CR = complete response. PR = partial response. SD = stable disease. PD = progressive disease. NA = not assessed. ORR = objective response rate. DCR = disease control rate. PFS = progression-free survival. CI = confidence interval. OS = overall survival. WDLS = well-differentiated liposarcoma. DDLS = dedifferentiated liposarcoma. NE = not evaluable.

a

The patient who lost to follow-up before the first scheduled post-baseline evaluation.

b

The median PFS for anlotinib maintenance treatment.

c

Other subtypes: angiosarcoma, undifferentiated pleomorphic sarcoma, low-grade myofibroblastic sarcoma, sclerosing epithelioid fibrosarcoma, epithelioid sarcoma, epithelioid haemangioendothelioma and extraskeletal myxoid chondrosarcoma.

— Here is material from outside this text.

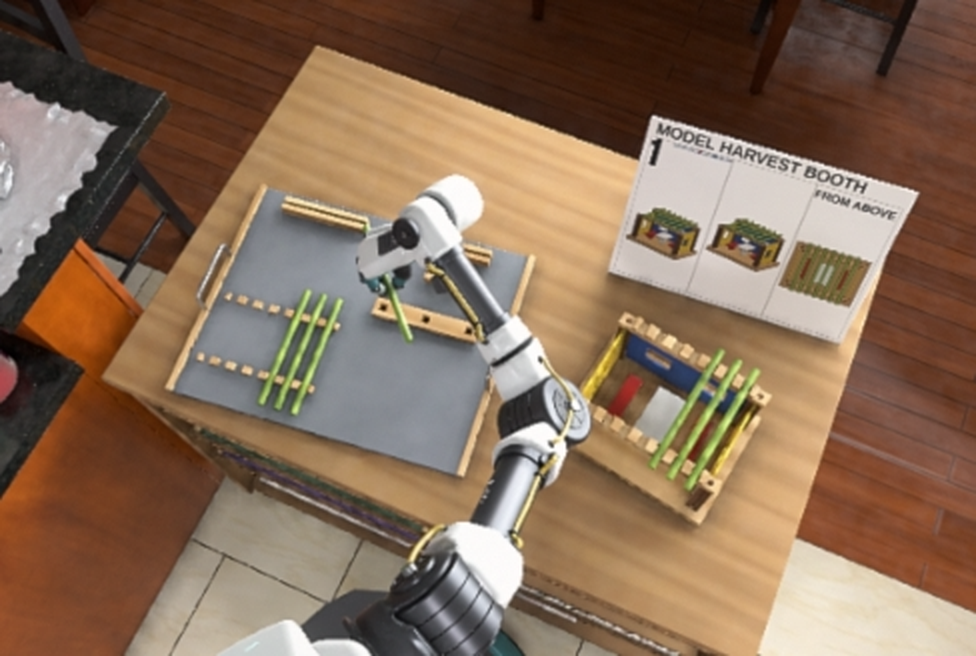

Forty-eight patients were assessable for response to anlotinib maintenance treatment. As shown in Fig. 3A, seven (14%) patients who had a maximum tumour regression of over 30% were confirmed to have PR. Thirty-eight (78%) patients had reached SD, while two (4%) patients had PD at the first assessment. One (2%) patient (female, 53 years old), who had a primary synovial sarcoma arising in the stomach with metastases in the liver reached CR after receiving 23 cycles of anlotinib maintenance treatment (Fig. 3B). Therefore, the overall ORR and DCR for anlotinib maintenance treatment after first-line chemotherapy were 16% (8/49, 95% CI 7–30) and 94% (46/49, 95% CI 83–99), respectively. As shown in Fig. 3C, the median time to achieve the best responses was 11.9 months (IQR 4.8–18.4) for the eight patients who had confirmed objective responses. Treatments for three (38%) of eight patients with responses were ongoing.

Fig. 3.

Fig. 3

Clinical efficacy of anlotinib maintenance treatment. (A) The best percentage change in target lesions by RECIST version 1.1 (n = 48). Bars with different colours represent patients with different subtypes. Patients were defined as partial response (PR) with bars of over 30% reduction, progressive disease (PD) with bars of over 20% increase, and as stable disease (SD) with bars between 30% reduction and 20% increase (cut-offs represented by the dashed lines). Asterisks refer to patients with new lesions who were also assessed as PD. (B) Tumour regression of the patient with gastric synovial sarcoma. Computed tomography (CT) scans showed that the patient, who had primary synovial sarcoma in the stomach and metastasis in the liver, achieved SD after 6 cycles of first-line anthracycline-based chemotherapy and reached complete response (CR) after receiving 23 cycles of anlotinib maintenance treatment. Red arrows indicate the lesions. (C) Swimmer plot represents the duration of responses. The length of each bar represents each patient's treatment duration. The red triangles, blue triangles and green circles indicate the point in time when the best CR, PR and SD responses are first achieved. The purple triangles indicate the progression time. Other subtypes included angiosarcoma (n = 1), undifferentiated pleomorphic sarcoma (n = 1), low-grade myofibroblastic sarcoma (n = 1), sclerosing epithelioid fibrosarcoma (n = 1), epithelioid sarcoma (n = 1), epithelioid haemangioendothelioma (n = 1) and extraskeletal myxoid chondrosarcoma (n = 1). SD = stable disease. CR = complete response.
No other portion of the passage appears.